Debido a esta "promotor intercambio ', el gen PLAG1 normalmente Regulado hacia
abajo se activa (Kas et al, 1997b;. Voz et al, 1998;.. strm et al, 1999). En
lipoblastoma, dos genes de fusin quimricas, HAS2/PLAG1 y COL1A2/PLAG1, fueron
identificados como la causa de la activacin PLAG1 (Hibbard et al., 2000). En
lipoblastoma, se describieron otros reordenamientos citogenticas que implican los
regin cromosmica 8q12, que conduce a la hiptesis de que PLAG1 tambin puede
ser activado a travs de otros promotores.
Las regiones citogenticas caractersticos de puntos de ruptura en el cromosoma 8 se
encuentran entre 8q11 y 8q13 y, en casos raros, en 8q22 o 8q24 (Gisselsson et al,
2001;. Sciot et al, 2003;. Para su revisin Sandberg, 2004; Somers et al. , 2004; Morerio
et al, 2005;. Bourelle et al, 2006;. Brandal et al, 2006).. Estos hallazgos demuestran
que otros genes pueden apoyar la tumorignesis lipoblastoma.
En el lipoblastoma, una delecin de la regin cromosmica del (8) (q13q22) se
observ en dos casos publicados y una delecin del (8) (q11.2q13) en otro caso
(Fletcher et al, 1993;.. Brandal et al, 2006; Craver et al, 2006).. Adems, los cambios
numricos del cromosoma 8 se han descrito slo en unos pocos casos (Sandberg et al,
1986;. Batanian et al, 2001;.. Gisselsson et al, 2001). Gisselsson et al. (2001) plante la
hiptesis de estos resultados que PLAG1 tambin puede ser activado a travs de
amplificaciones de bajo nivel. Recientemente, este tipo de activacin oncognica de
PLAG1 fue identificado en el hepatoblastoma (Zatkova et al., 2004). En este informe,
hemos podido demostrar la activacin de PLAG1 en un caso de lipoblastoma travs de
la amplificacin de bajo nivel de un cromosoma derivado 8 con una delecin del (8)
(q13q21.2).
El anlisis citogentico del tejido del tumor revel el cariotipo 48 50, XX, del ()

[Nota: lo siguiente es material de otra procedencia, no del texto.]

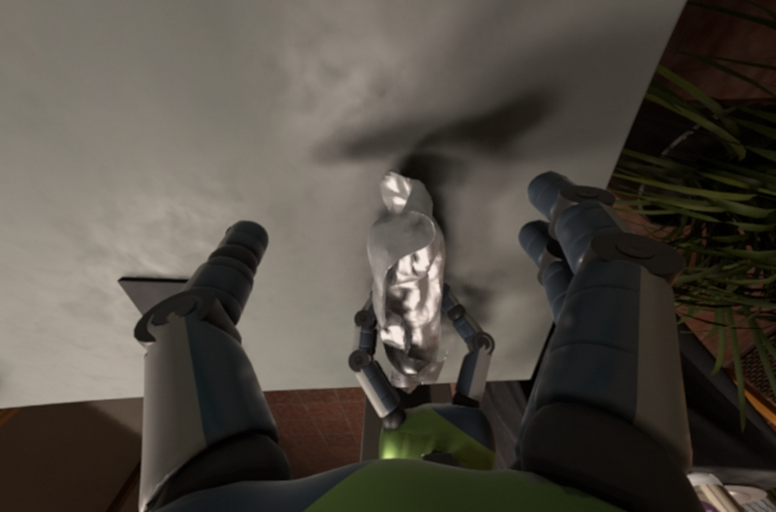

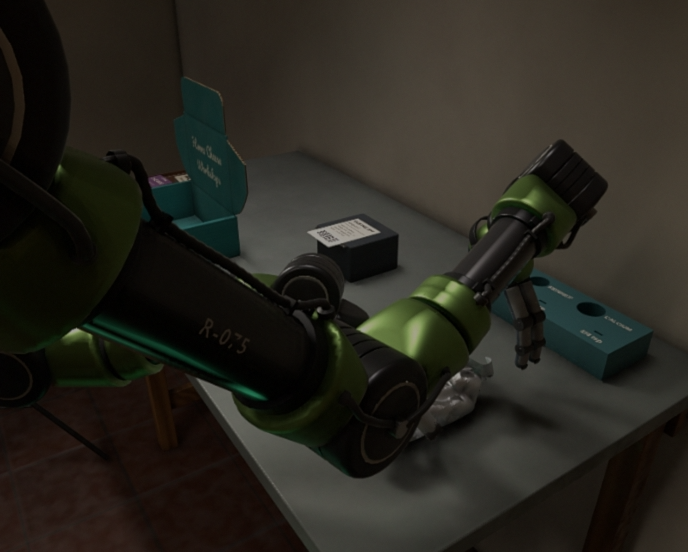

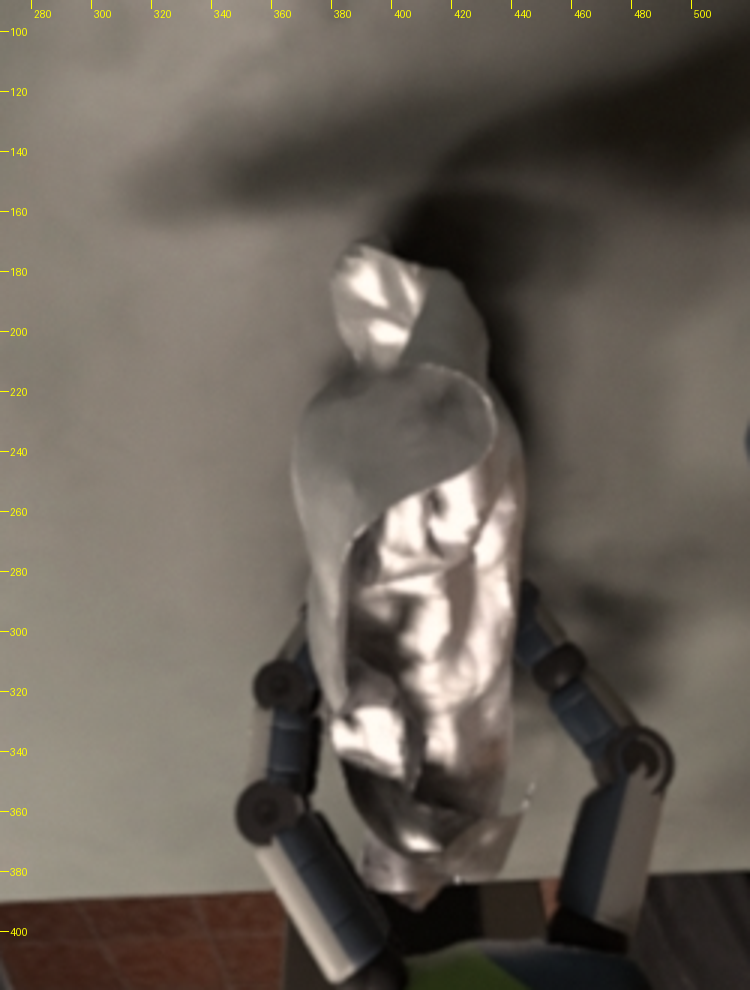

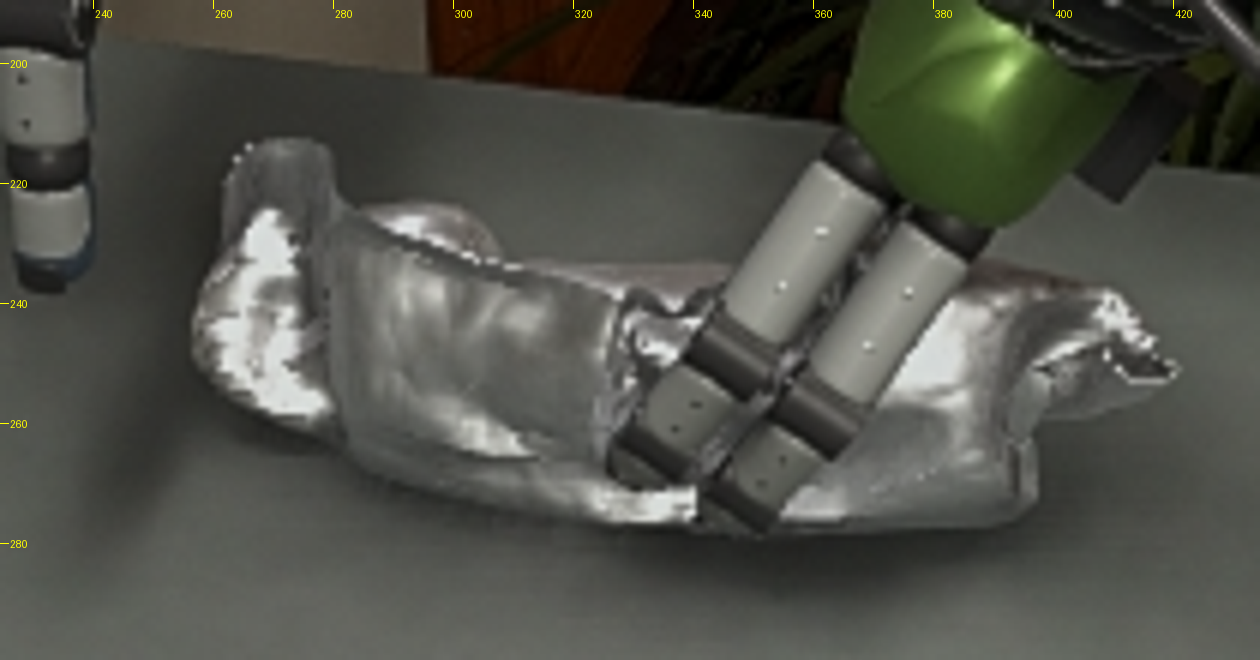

(q13q21.2), + DEL () (q13q21.2)! 4 [CP12], con un mximo de cinco copias del
cromosoma 8 derivativo . Anlisis IP-FISH en ncleos aislados de una muestra FFPE
de la lipoblastoma confirmaron los resultados del anlisis citogentico. La
amplificacin y la regin de la delecin se confirmaron con IP-FISH utilizando _ Clones
BAC y Sondas comerciales del brazo largo del cromosoma 8 .
El anlisis de CGH tambin confirm la amplificacin de las regiones parciales del
cromosoma , mientras que la delecin no es claramente detectable. Este resultado
CGH podra ser debido al menor tamao de la delecin en combinacin con la
amplificacin y los distintos nmeros del cromosoma 8 derivativo .
Sin embargo, el CGH no pudo demostrar mayores ganancias y prdidas. Por otra parte,
una amplificacin del cromosoma 8 no fue detectable en el tejido normal del paciente.
Este resultado demuestra que en este caso, del cromosoma 8 derivtivo y su
amplificacin constituyen la nica razn de citogentica para el desarrollo de esta
lipoblastoma.
La amplificacin gnica es un mecanismo frecuente de activacin de oncogenes. Aqu,
mostramos que la amplificacin de PLAG1 es un evento crtico an ms en la
tumorignesis lipoblastoma. El anlisis citogentico demostr una translocacin en la
mayora lipoblastoma.
Sin embargo, del puntos de quiebre no siempre se encuentran en el gen PLAG1 en
8q12. Por lo tanto, es necesario obtener ms informacin sobre los antecedentes
genticos de lipoblastomas, especialmente mediante el uso de tecnologa de CGH
array-based. Puede ser posible que la amplificacin del gen PLAG1 tuvo una mayor
influencia en la tumorignesis lipoblastoma de lo esperado.
En conclusin, hemos podido demostrar que la amplificacin del cromosoma conduce
a la activacin de PLAG1. Adems, nuestras observaciones hacen hincapi en la
importancia de PLAG1 en el desarrollo de lipoblastoma.